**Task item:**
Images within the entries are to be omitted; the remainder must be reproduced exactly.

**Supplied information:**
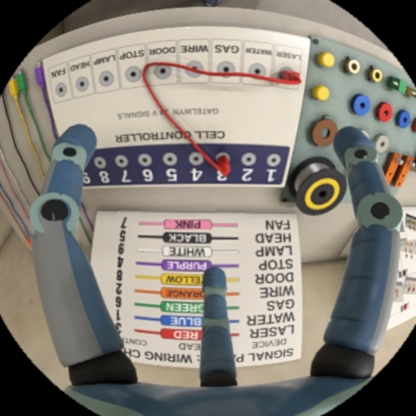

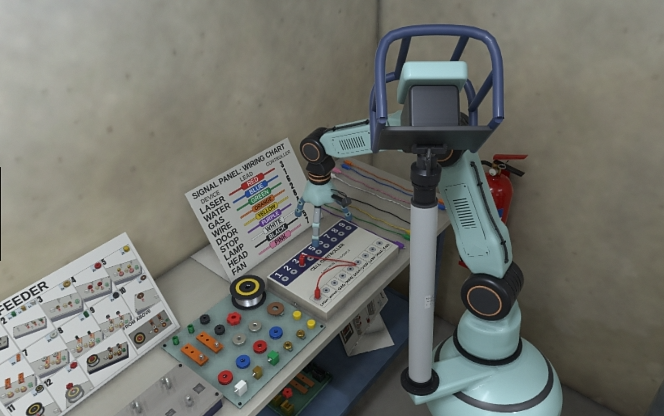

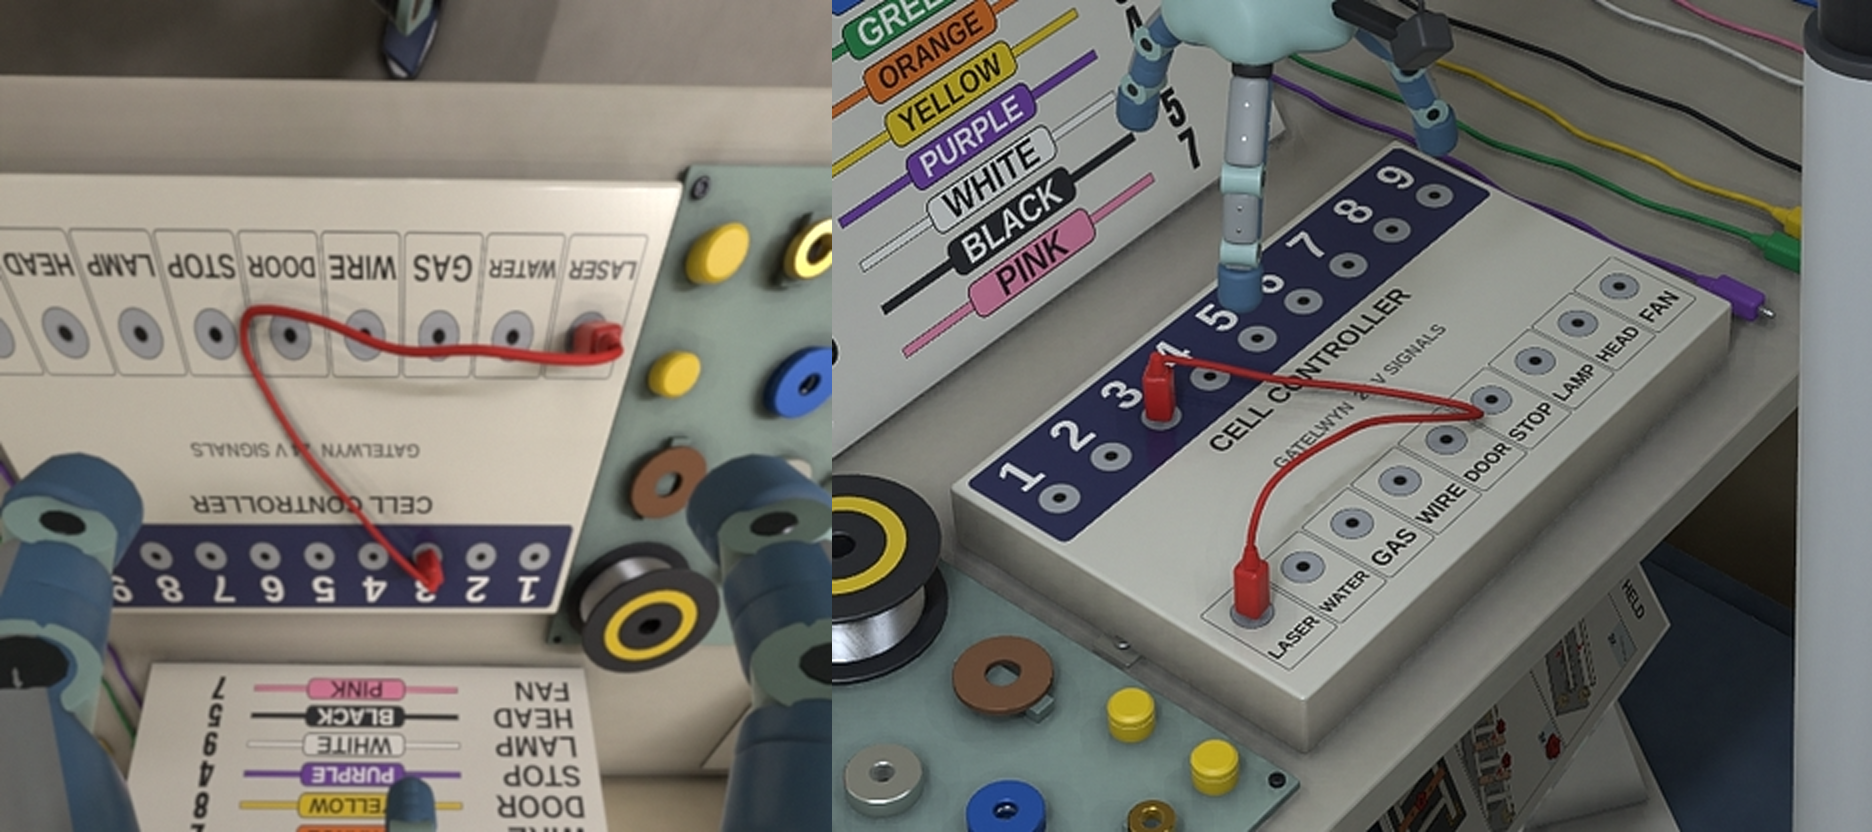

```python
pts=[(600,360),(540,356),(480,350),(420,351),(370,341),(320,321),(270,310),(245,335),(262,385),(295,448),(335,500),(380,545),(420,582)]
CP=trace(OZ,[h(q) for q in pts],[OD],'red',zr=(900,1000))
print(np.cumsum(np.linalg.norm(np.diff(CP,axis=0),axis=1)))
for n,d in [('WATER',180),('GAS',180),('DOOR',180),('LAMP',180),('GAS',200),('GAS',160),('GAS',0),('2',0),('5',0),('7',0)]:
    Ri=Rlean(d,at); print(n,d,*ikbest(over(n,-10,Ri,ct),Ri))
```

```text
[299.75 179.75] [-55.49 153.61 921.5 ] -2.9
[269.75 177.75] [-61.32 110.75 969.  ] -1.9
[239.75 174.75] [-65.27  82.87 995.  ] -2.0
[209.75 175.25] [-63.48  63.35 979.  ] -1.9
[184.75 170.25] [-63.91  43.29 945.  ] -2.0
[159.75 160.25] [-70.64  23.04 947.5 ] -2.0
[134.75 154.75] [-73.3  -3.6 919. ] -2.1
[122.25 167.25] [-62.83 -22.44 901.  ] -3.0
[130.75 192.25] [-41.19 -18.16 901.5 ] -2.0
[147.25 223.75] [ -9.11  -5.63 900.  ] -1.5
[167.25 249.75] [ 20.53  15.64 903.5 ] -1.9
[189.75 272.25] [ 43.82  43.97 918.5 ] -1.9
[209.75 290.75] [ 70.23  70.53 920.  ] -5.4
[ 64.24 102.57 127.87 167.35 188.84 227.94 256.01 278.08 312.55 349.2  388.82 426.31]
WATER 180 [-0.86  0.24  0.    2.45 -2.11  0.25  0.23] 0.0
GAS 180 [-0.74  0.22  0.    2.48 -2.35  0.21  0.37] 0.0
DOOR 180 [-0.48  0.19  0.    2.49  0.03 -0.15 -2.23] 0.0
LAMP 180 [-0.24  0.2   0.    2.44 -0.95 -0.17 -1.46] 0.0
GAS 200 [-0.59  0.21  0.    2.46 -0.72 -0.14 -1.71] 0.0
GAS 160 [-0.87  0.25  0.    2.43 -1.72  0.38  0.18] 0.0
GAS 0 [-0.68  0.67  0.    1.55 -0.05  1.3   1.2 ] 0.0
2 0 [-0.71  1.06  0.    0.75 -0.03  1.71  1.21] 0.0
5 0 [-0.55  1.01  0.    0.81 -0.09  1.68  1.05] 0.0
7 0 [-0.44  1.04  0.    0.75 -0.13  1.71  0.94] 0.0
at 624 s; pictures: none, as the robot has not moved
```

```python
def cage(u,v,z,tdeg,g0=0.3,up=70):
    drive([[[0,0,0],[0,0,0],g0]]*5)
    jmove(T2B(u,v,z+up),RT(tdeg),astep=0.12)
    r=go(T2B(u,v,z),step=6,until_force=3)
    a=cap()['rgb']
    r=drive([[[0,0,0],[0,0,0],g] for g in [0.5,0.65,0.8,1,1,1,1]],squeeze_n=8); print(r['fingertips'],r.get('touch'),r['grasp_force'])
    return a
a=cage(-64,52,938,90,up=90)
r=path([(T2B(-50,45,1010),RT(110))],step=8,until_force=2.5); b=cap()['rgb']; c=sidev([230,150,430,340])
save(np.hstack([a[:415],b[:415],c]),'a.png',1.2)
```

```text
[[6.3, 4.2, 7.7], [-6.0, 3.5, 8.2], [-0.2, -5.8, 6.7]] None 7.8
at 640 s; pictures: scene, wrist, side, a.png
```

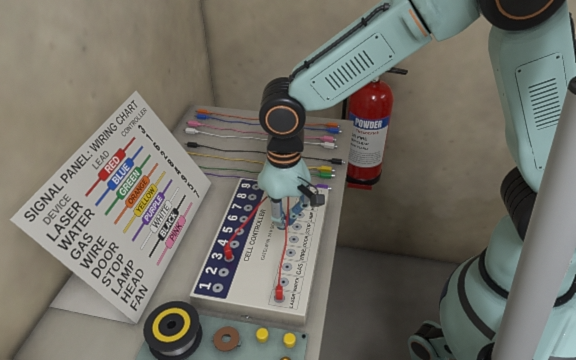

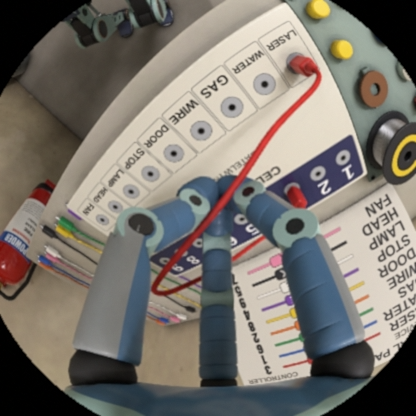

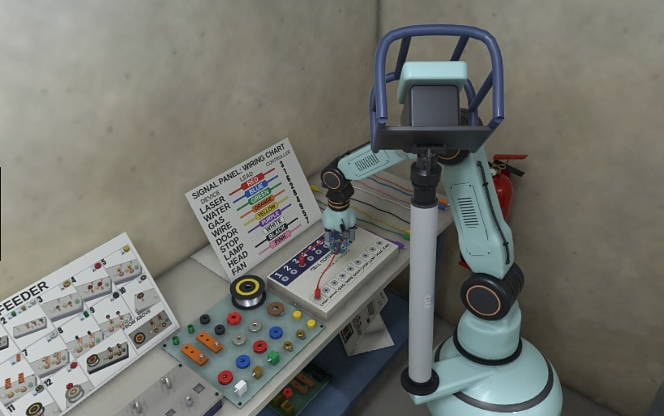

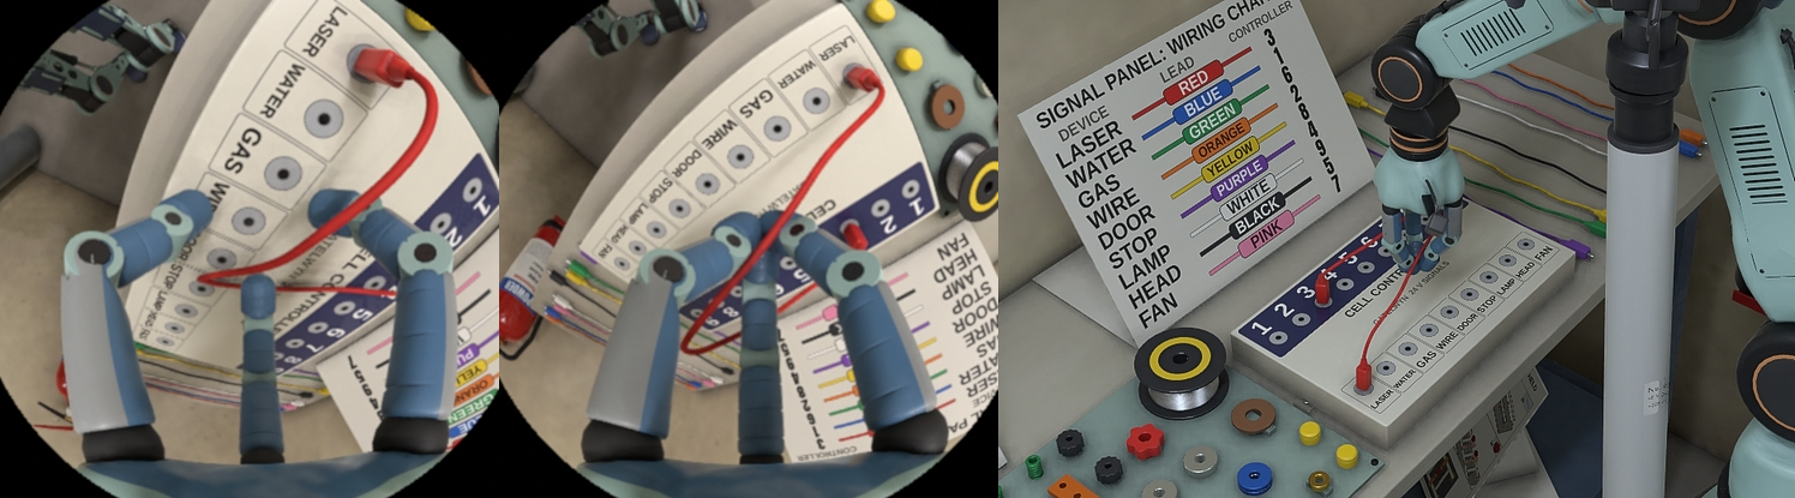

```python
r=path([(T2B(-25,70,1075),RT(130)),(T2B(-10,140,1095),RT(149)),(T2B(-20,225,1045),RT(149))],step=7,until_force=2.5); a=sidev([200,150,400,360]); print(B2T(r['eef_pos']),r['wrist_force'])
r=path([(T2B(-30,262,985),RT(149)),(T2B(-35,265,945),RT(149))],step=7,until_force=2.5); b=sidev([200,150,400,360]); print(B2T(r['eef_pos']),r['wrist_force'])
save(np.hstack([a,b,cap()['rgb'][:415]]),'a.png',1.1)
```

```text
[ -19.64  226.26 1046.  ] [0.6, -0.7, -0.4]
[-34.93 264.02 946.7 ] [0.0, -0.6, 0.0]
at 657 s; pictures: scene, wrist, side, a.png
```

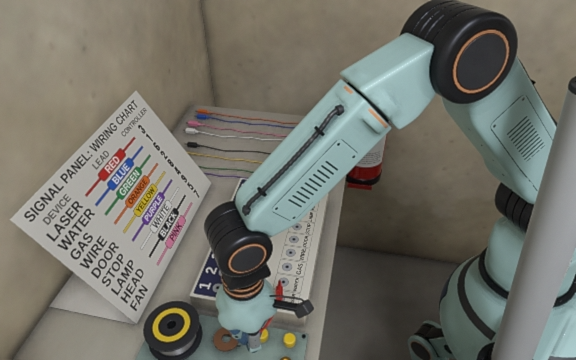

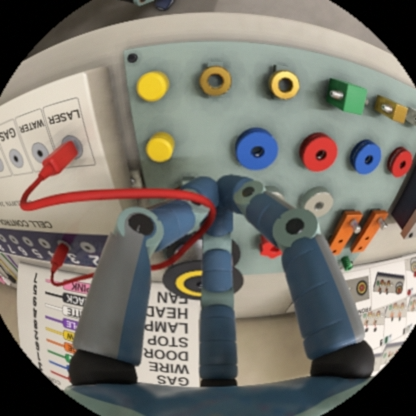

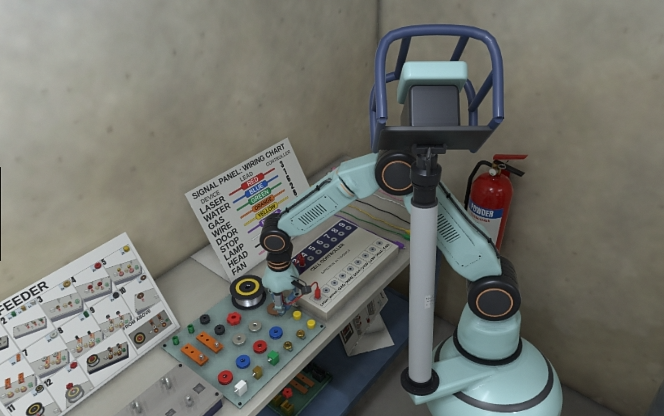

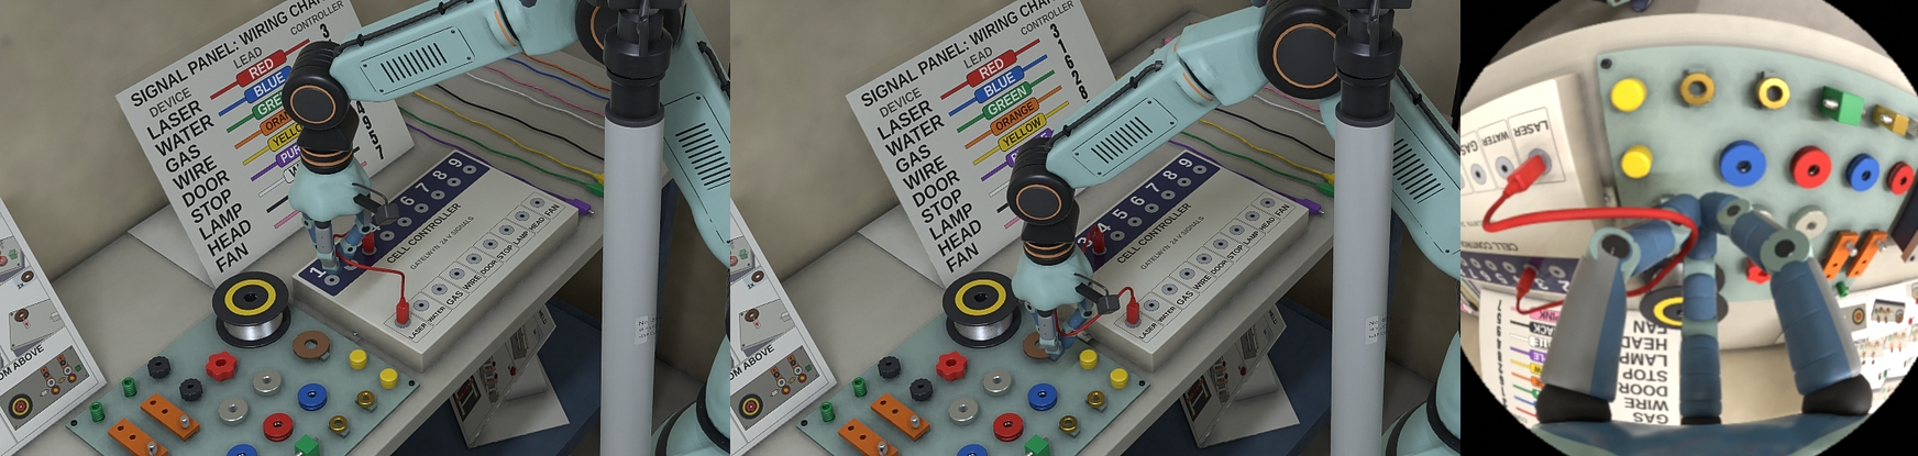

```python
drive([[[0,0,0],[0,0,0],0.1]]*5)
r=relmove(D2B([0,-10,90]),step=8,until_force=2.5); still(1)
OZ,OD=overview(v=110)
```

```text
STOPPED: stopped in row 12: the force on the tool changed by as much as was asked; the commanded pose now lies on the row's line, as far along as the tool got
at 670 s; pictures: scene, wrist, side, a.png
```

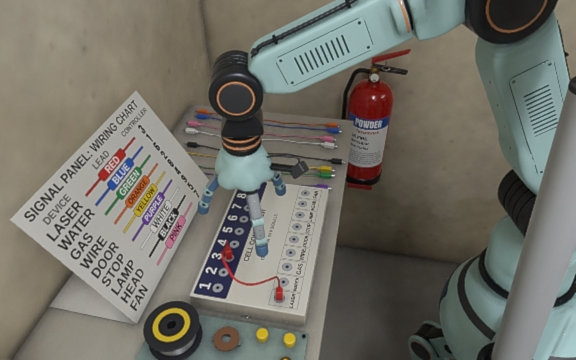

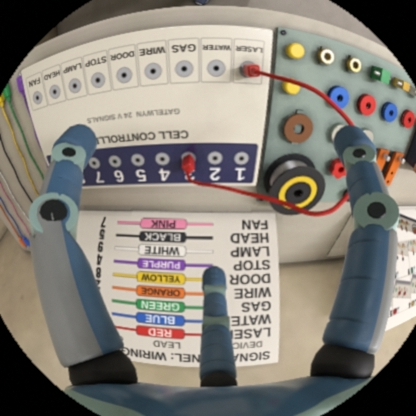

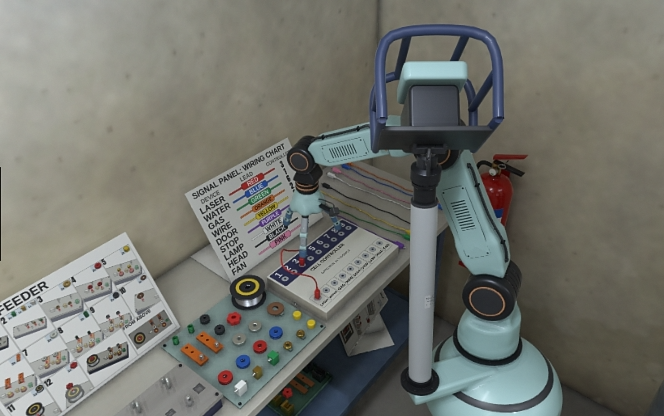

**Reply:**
```python
pts=[(600,360),(540,356),(480,350),(420,351),(370,341),(320,321),(270,310),(245,335),(262,385),(295,448),(335,500),(380,545),(420,582)]
CP=trace(OZ,[h(q) for q in pts],[OD],'red',zr=(900,1000))
print(np.cumsum(np.linalg.norm(np.diff(CP,axis=0),axis=1)))
for n,d in [('WATER',180),('GAS',180),('DOOR',180),('LAMP',180),('GAS',200),('GAS',160),('GAS',0),('2',0),('5',0),('7',0)]:
    Ri=Rlean(d,at); print(n,d,*ikbest(over(n,-10,Ri,ct),Ri))
```

```text
[299.75 179.75] [-55.49 153.61 921.5 ] -2.9
[269.75 177.75] [-61.32 110.75 969.  ] -1.9
[239.75 174.75] [-65.27  82.87 995.  ] -2.0
[209.75 175.25] [-63.48  63.35 979.  ] -1.9
[184.75 170.25] [-63.91  43.29 945.  ] -2.0
[159.75 160.25] [-70.64  23.04 947.5 ] -2.0
[134.75 154.75] [-73.3  -3.6 919. ] -2.1
[122.25 167.25] [-62.83 -22.44 901.  ] -3.0
[130.75 192.25] [-41.19 -18.16 901.5 ] -2.0
[147.25 223.75] [ -9.11  -5.63 900.  ] -1.5
[167.25 249.75] [ 20.53  15.64 903.5 ] -1.9
[189.75 272.25] [ 43.82  43.97 918.5 ] -1.9
[209.75 290.75] [ 70.23  70.53 920.  ] -5.4
[ 64.24 102.57 127.87 167.35 188.84 227.94 256.01 278.08 312.55 349.2  388.82 426.31]
WATER 180 [-0.86  0.24  0.    2.45 -2.11  0.25  0.23] 0.0
GAS 180 [-0.74  0.22  0.    2.48 -2.35  0.21  0.37] 0.0
DOOR 180 [-0.48  0.19  0.    2.49  0.03 -0.15 -2.23] 0.0
LAMP 180 [-0.24  0.2   0.    2.44 -0.95 -0.17 -1.46] 0.0
GAS 200 [-0.59  0.21  0.    2.46 -0.72 -0.14 -1.71] 0.0
GAS 160 [-0.87  0.25  0.    2.43 -1.72  0.38  0.18] 0.0
GAS 0 [-0.68  0.67  0.    1.55 -0.05  1.3   1.2 ] 0.0
2 0 [-0.71  1.06  0.    0.75 -0.03  1.71  1.21] 0.0
5 0 [-0.55  1.01  0.    0.81 -0.09  1.68  1.05] 0.0
7 0 [-0.44  1.04  0.    0.75 -0.13  1.71  0.94] 0.0
at 624 s; pictures: none, as the robot has not moved
```

```python
def cage(u,v,z,tdeg,g0=0.3,up=70):
    drive([[[0,0,0],[0,0,0],g0]]*5)
    jmove(T2B(u,v,z+up),RT(tdeg),astep=0.12)
    r=go(T2B(u,v,z),step=6,until_force=3)
    a=cap()['rgb']
    r=drive([[[0,0,0],[0,0,0],g] for g in [0.5,0.65,0.8,1,1,1,1]],squeeze_n=8); print(r['fingertips'],r.get('touch'),r['grasp_force'])
    return a
a=cage(-64,52,938,90,up=90)
r=path([(T2B(-50,45,1010),RT(110))],step=8,until_force=2.5); b=cap()['rgb']; c=sidev([230,150,430,340])
save(np.hstack([a[:415],b[:415],c]),'a.png',1.2)
```

```text
[[6.3, 4.2, 7.7], [-6.0, 3.5, 8.2], [-0.2, -5.8, 6.7]] None 7.8
at 640 s; pictures: scene, wrist, side, a.png
```





```python
r=path([(T2B(-25,70,1075),RT(130)),(T2B(-10,140,1095),RT(149)),(T2B(-20,225,1045),RT(149))],step=7,until_force=2.5); a=sidev([200,150,400,360]); print(B2T(r['eef_pos']),r['wrist_force'])
r=path([(T2B(-30,262,985),RT(149)),(T2B(-35,265,945),RT(149))],step=7,until_force=2.5); b=sidev([200,150,400,360]); print(B2T(r['eef_pos']),r['wrist_force'])
save(np.hstack([a,b,cap()['rgb'][:415]]),'a.png',1.1)
```

```text
[ -19.64  226.26 1046.  ] [0.6, -0.7, -0.4]
[-34.93 264.02 946.7 ] [0.0, -0.6, 0.0]
at 657 s; pictures: scene, wrist, side, a.png
```





```python
drive([[[0,0,0],[0,0,0],0.1]]*5)
r=relmove(D2B([0,-10,90]),step=8,until_force=2.5); still(1)
OZ,OD=overview(v=110)
```

```text
STOPPED: stopped in row 12: the force on the tool changed by as much as was asked; the commanded pose now lies on the row's line, as far along as the tool got
at 670 s; pictures: scene, wrist, side, a.png
```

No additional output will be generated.